Dipo U-Shape Memory Foam Travel Pillow Memory foam is worth it, and so is the high U-shape profile. Microbeads just don’t provide enough structure to maintain a comfortable sleeping position. This rolls down very small, we hung it inside its sack from our in-flight bag. Comes with an eye mask. Also has a sleeve for putting your phone into for listening to music.

Tough Love Silicone Wedding Rings  Some people get metal decoy rings. I like the silicone because it’s comfortable even when your fingers swell in the heat, when you work out, play jazz flute, etc.

The Toiletries

These are only the toiletries we couldn’t buy in-country, which is almost everything. A few brands I’ve been using for years and stick with.

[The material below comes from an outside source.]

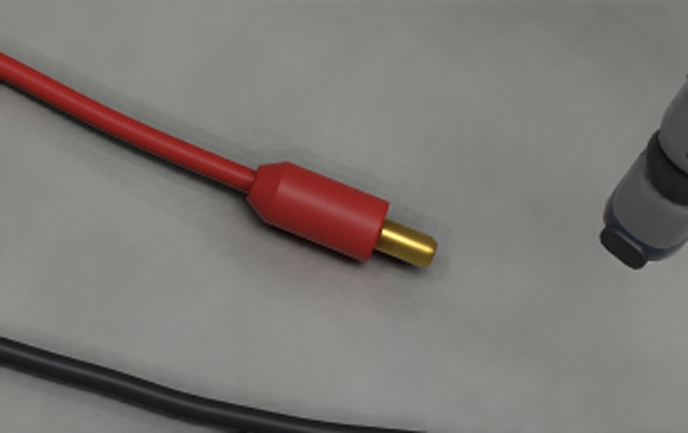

Aveeno positively ageless moisturizer SPF 30 Great daily SPF face lotion for sensitive skin.

Covergirl Supersizer Waterproof Mascara

Comfy Travel Toob 3-1-1 Bottles  Love the hand feel of these silicone bottles. You can twist the cap to choose the label “Shampoo,” “Lotion,” “Condit.” They have an okay suction cup for hanging in the shower. Mostly I like their leak-proof squeeze action. I keep face wash, toothpaste, and conditioner in mine.

Folca 8 Compartment Pill Case  LOVE this for the small things: bobby pins, hair ties, earrings (fairly flat ones), some Advil migraine, melatonin for sleeping, etc. We have two of these.

Tide Stain Pen  No explanation necessary.

That’s it. This nomad family pack list fits into two of three packs  – an eBags TLS Motherload and our smaller in-flight bag with family travel essentials. See our last post for David’s clothing and gear.

Are you a digital nomad family with a packlist to share? Let us know! We’re always keen to get a peek at other family packlists to see what we may be missing out on.

 

7 Comments

  • Sarah, you’ve given me some great ideas which I’ll check out. My poor carry on suitcase that has stood the test of many trips has finally bitten the dust after the handle getting yanked off in the Chiang Mai airport so I’ll be looking for a replacement. Lv, Aunt Carol

  • Sara Longsmith says:

    Great post! I never leave home without a rayon sarong (use for towel, warm weather shawl, skirt, beach dress/cover up, and so much more), and a large cotton scarf useful for keeping dust/pollution away from face, warmth around throat area, blocks light on transportation, folds in a variety of ways).

    • Sarah B says:

      Hey Sara, those are both great ideas, thanks! Now that we’re back in Europe I’ve also started bringing a scarf with me all the time, not least because I have to bend over so much with the toddler and I don’t want to give a peep show! We’re making a fair trade Alpaca scarf for this purpose; is Alpaca a material you’d buy, or definitely only cotton?

      • Sara Longsmith says:

        Alpaca is a great fiber, so soft and washable. I’d go for the Alpaca for warmth and then a cotton one as well for warmer seasons or climates, and dries quickly. One thing you didn’t cover that I have a question about is how you carry around your toddler? Do you bring a sling, wrap or soft-structured carrier of some sort for when he needs extra comfort or gets tired?

        • Sarah B says:

          That’s a good question. It seems every Mom uses something different; when our son was really small, we used an Ergobaby soft structured carrier that was easy to get into and out of. I just didn’t get the hang of the wrap I had, and liked the Ergobaby. Now that he’s almost three and walks until he’s too tired, I REALLY want to get one of these (http://piggybackrider.com). Currently, I don’t use anything, though I should. I just carry him (centered with his legs around my waist so it doesn’t give me hip or spine problems), and appreciate the arm workout I wouldn’t get otherwise. This isn’t too bad because our packs are pretty light, but we’d have more hands free if we could get that piggyback rider!

          • Sara Longsmith says:

            Neat! I have not come across the piggyback rider before. Looks great and lightweight.